Lo voglio ricordare: sono convinta che le reti di aiuto siano un’arma potentissima per combattere le emozioni negative e per moltiplicare quelle positive.
 

La maternità in Italia

 
In estrema sintesi (rimando per completezza al sito del girone infernale nominato Inps dove la questione è approfonditamente spiegata in lingua aliena). Nelle situazioni ordinarie in cui mamma e bimbo sono in salute per tutta la gravidanza, la mamma può astenersi dal lavoro due mesi prima della data presunta del parto e avrà un bonus fedeltà per l’astensione di altri tre mesi dopo il parto.
 
In alternativa, grazie alla super recente riforma per andare moltissimo incontro alle donne che lavorano, la mamma può continuare a lavorare più o meno finché non sentirà il primo vagito del bambino, segno della nascita, stando comodamente in ufficio. Come premio potrà allora usufruire di cinque mesi di astensione dopo il parto.
 
Poco importa che le ultime settimane di gravidanza siano una costellazione di notti in bianco, di corse a cercare un bagno per fare pipì ogni ottodieci minuti, di sbalzi d’umore, di paure ed ansie, di affanno nel salire le scale, di esami, di fragilità emotiva e fisica.
 
Per chi non ci aveva mai pensato ebbene sì, un pancione che contiene un mini umano in costante crescita non è un dettaglio completamente trascurabile per quelle che se lo portano in giro e per chi sta loro accanto.
 
Esiste poi il congedo facoltativo. La bacchetta magica che consente di proseguire l’astensione dal lavoro dopo i tre mesi della creatura, per altri sei.
C’è forse una fregatura? Certamente.
Lo stipendio della mamma viene altrettanto magicamente assottigliato fino al trenta percento. Con la stessa delicatezza di un Alohomora lanciato da Hermione già nel primo Harry Potter per aprire una serratura. Un vero incantesimo.
Del resto non ci sono spese per mantenere un nuovo componente della famiglia. Sciocco chi lo pensa. Anzi, quasi quasi si risparmia quindi mica serve lo stipendio pieno.
 
Come dici?

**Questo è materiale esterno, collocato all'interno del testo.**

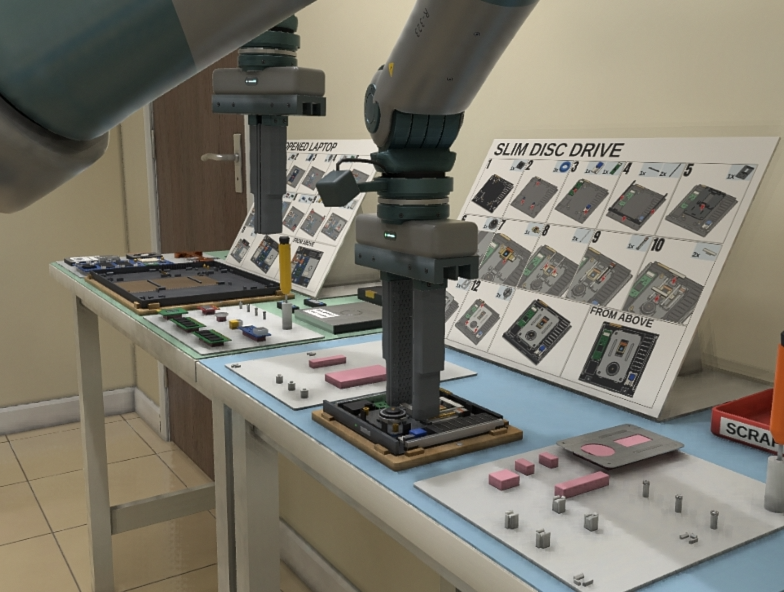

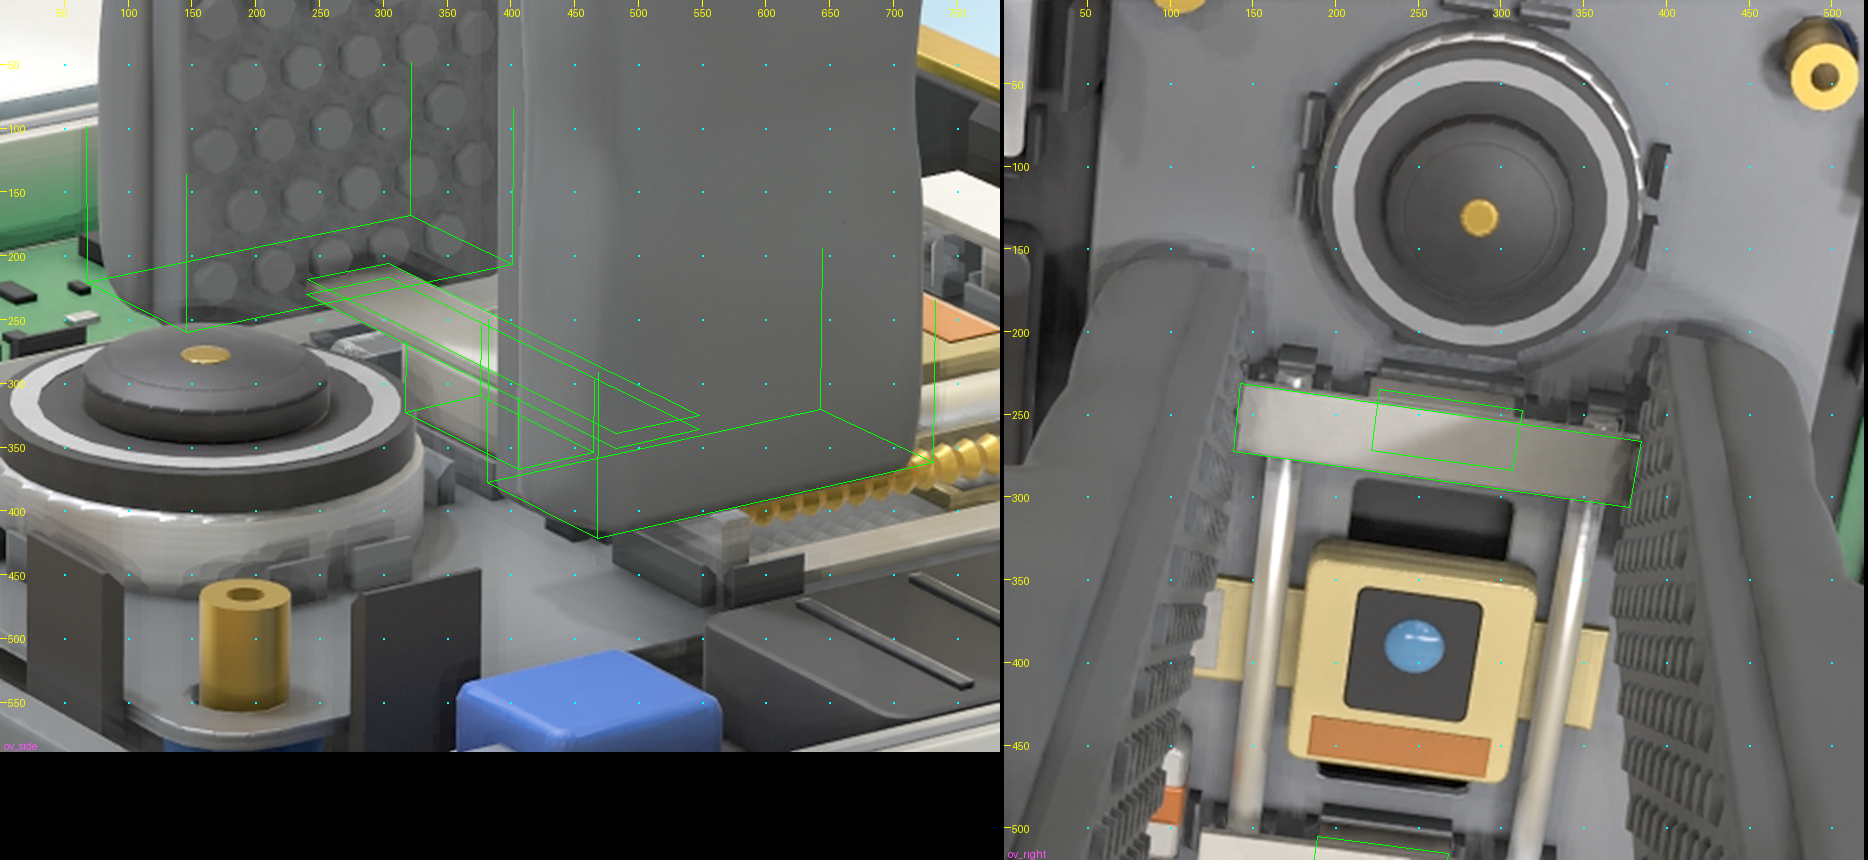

Tu che leggi sei una libera professionista e non hai nemmeno questa possibilità perché ad un certo punto se non lavori non guadagni? Ah beh, un po’ te lo sei cercata, lo Stato non può tutelare tutte tutte le categorie.
 
Colpa delle donne che vogliono essere madri e pure proseguire nel portare avanti la carriera.
E poi appunto si tratta di una scelta facoltativa, cioè fatti tuoi.
 
Per banalizzare la faccenda, un neonato di tre mesi viene quindi considerato praticamente autonomo e non bisognoso della mamma. Nella foto dell’anteprima potete vedere i piedi di mia figlia di tre mesi. Misurano sette centimetri e mezzo e lei non sa nemmeno ancora quasi di averli e a che cosa servano. Però attenzione: le manine le ha già scoperte settimane fa, quindi in effetti perché mi preoccupo tanto.
Tra l’altro ora c’è nell’aria questa nuova proposta. Il Governo sta studiando la possibilità di estendere il congedo obbligatorio per la nascita da cinque a sei mesi totali prevedendo che il papà ne utilizzi il 20%. Un mese.
 
Caspita! Grazie!
 
 
 
 
In Italia siamo ancora distanti quanto la Terra e Plutone dall’avere una riforma che tuteli, incoraggi e protegga – perché sì, c’è bisogno di protezione – le donne mamme con un’occupazione, che impedisca ai datori di lavoro di approfittarsene e che renda la società un luogo accogliente per i nuovi nati.
Una vera politica di conciliazione lavoro-famiglia ancora non esiste.
 

I bambini hanno bisogno della mamma

 
Non è una frase di comodo, non è una banalità, non è una leggenda.
Il corpo di una donna impiega nove mesi per creare un mini umano, mentre si pretende che tre mesi, cinque mesi, sei mesi di vita, siano sufficienti a rendere un bambino autonomo e non più estremamente dipendente dalla mamma o dalla sua figura genitoriale di riferimento.
Un bambino come ogni cucciolo per crescere, ha bisogno di una mamma fisicamente e mentalmente presente, il più possibile serena e tranquilla.
Non di una mamma preoccupata, in ansia.
Le preoccupazioni e le ansie sono già parte di lei dal momento in cui sa di essere incinta, aumentano fino al parto, per non parlare dell’istante in cui torna a casa con la creaturina.
E questo nelle situazioni ordinarie in cui non ci sono complicazioni.
 
Un bambino ha bisogno di contatto, di sorrisi, di cure, di attenzioni. Ha bisogno di farsi conoscere e capire, di avere fiducia.
Un bambino ha bisogno di presenza fisica costante, di sguardi, di baci, di coccole, di essere cullato, di sentire canzoncine e parole dolci. A tre mesi mangia ancora ogni tre ore e chi può allatta. Chi non può prepara biberon. Per farsi capire piange e in alcuni giorni piange spesso, perché questo è il suo modo di comunicare. Chi può capirlo e consolarlo è la mamma.
Anche la mamma ha bisogno del suo bambino (ma anche di ricominciare a volte a dormire, a mangiare regolarmente, a capire come gira di nuovo il mondo). Lei nasce insieme a lui.
 
Crescere al meglio un bambino ponendo delle basi solide per l’adulto che diventerà e tutelare una mamma non è una cosa superflua, non è un di più. È un investimento sul futuro della società in cui viviamo. Una mamma ed un bambino il più possibile felici, tranquilli, sereni, saranno in futuro una spesa minore per la collettività ed una risorsa maggiore.
 
Il costante aumento di neo mamme costrette a dimettersi dovrebbe far riflettere.
 
 
“Mamma…e adesso?”. Scrivimi per raccontare la tua esperienza. 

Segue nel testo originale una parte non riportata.